By another assignment it is insisted that error was committed in permitting the undertaker, who removed the body from the scene, to testify that in his opinion the knife wounds which he described caused the death of the deceased. The testimony of this witness is in narrative form, that bearing on this question reading as follows: "Gill was asked the question, what in his opinion was the cause of the death, this question was objected to and the objection overruled and exceptions taken, and Gill answered that it was his opinion that the cause of death was the severance of the spinal column by the knife wound. He testified that the wound in the head was about six inches deep; that the deceased had severe wounds on legs and privates."
In the first place, it will be noted that the objection was quite general in form, in no way indicating its ground. This violates the well settled rule that objections must be specific, otherwise the trial court will not be put in error. But if it be conceded that the objection was properly taken, we are not of opinion that reversible error was committed.
In his work on evidence, Mr. Wharton lays down the rule that one who is not an expert may, after describing a wound, express his opinion that it caused death. Wharton's Criminal Evidence (11th Ed), p. 1764. The subject is discussed in a case note in L.R.A. 1915A, pp. 1076-1077. While this Court does not appear to have dealt with this exact question in any reported case, we have held that there need be no direct expert testimony as to the cause of death, but that the death may be presumed to have been caused by apparent wounds, particularly when there is no suggestion in the record that the deceased died from any other cause than that relied on by the State. See Lemons v. State, 97 Tenn. 560, 37 S.W. 552; Mayfield v. State, 101 Tenn. 673, 49 S.W. 742.
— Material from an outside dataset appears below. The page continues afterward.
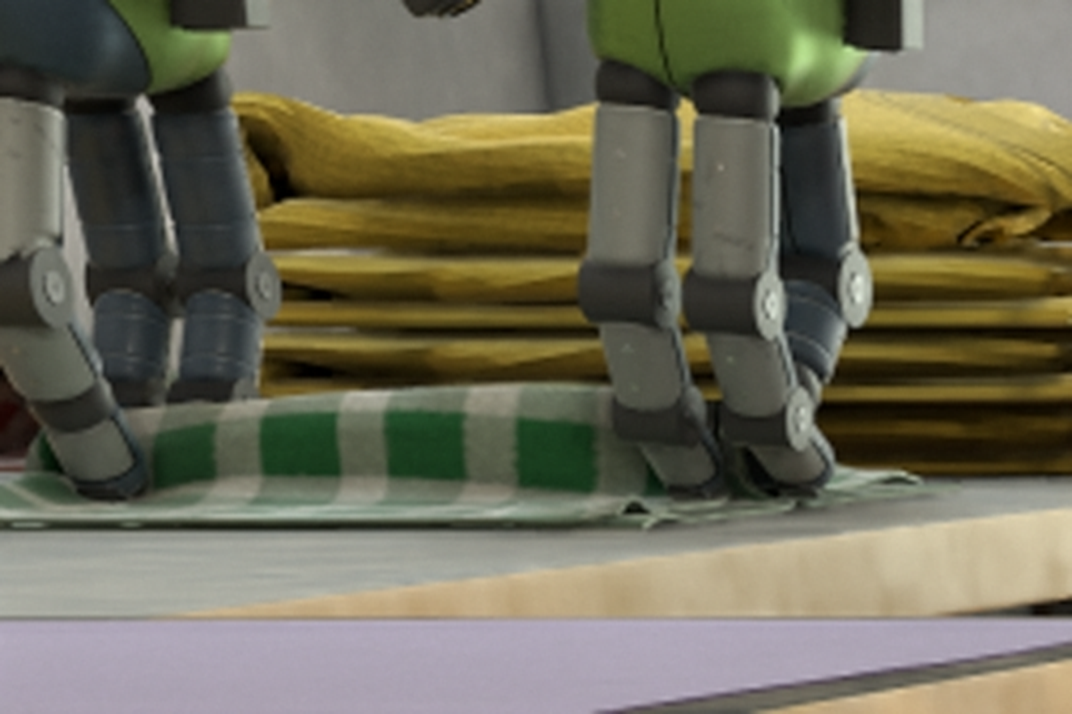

Turning to other jurisdictions, it is held that a nonexpert may express an opinion as to whether certain wounds caused death, provided the witness describes the wounds and gives his reason for his conclusion, which we think the record in this case sufficiently shows was done. See Everett v. State, 62 Ga. 65; Edwards v. State, 39 Fla. 753, 23 So. 537; Revels v. State, 64 Fla. 432, 59 So. 951. To the same general effect are Lanier v. State, 141 Ga. 17, 80 S.E. 5, and Wise v. State, 100 Ga. 68, 25 S.E. 846, holding that a non-expert who has seen the marks or wounds on the deceased may express an opinion that his death had been caused thereby. However, when it is apparent that expert knowledge is necessary to an intelligent opinion, experts only may testify, — for example, when the injury is internal.
In some of the cases the view is expressed that non-expert testimony is particularly permissible when the record indicates that there was no available expert testimony, this upon the theory that non-expert opinion is the best available evidence. The facts in the instant case bring it within that requirement, as the record indicates that the deceased died on the spot and his body lay there until it was removed by the undertaker, and it does not appear that any doctor was called, or that any medical attention was given. For the reasons indicated this assignment, also, is overruled, and the judgment affirmed.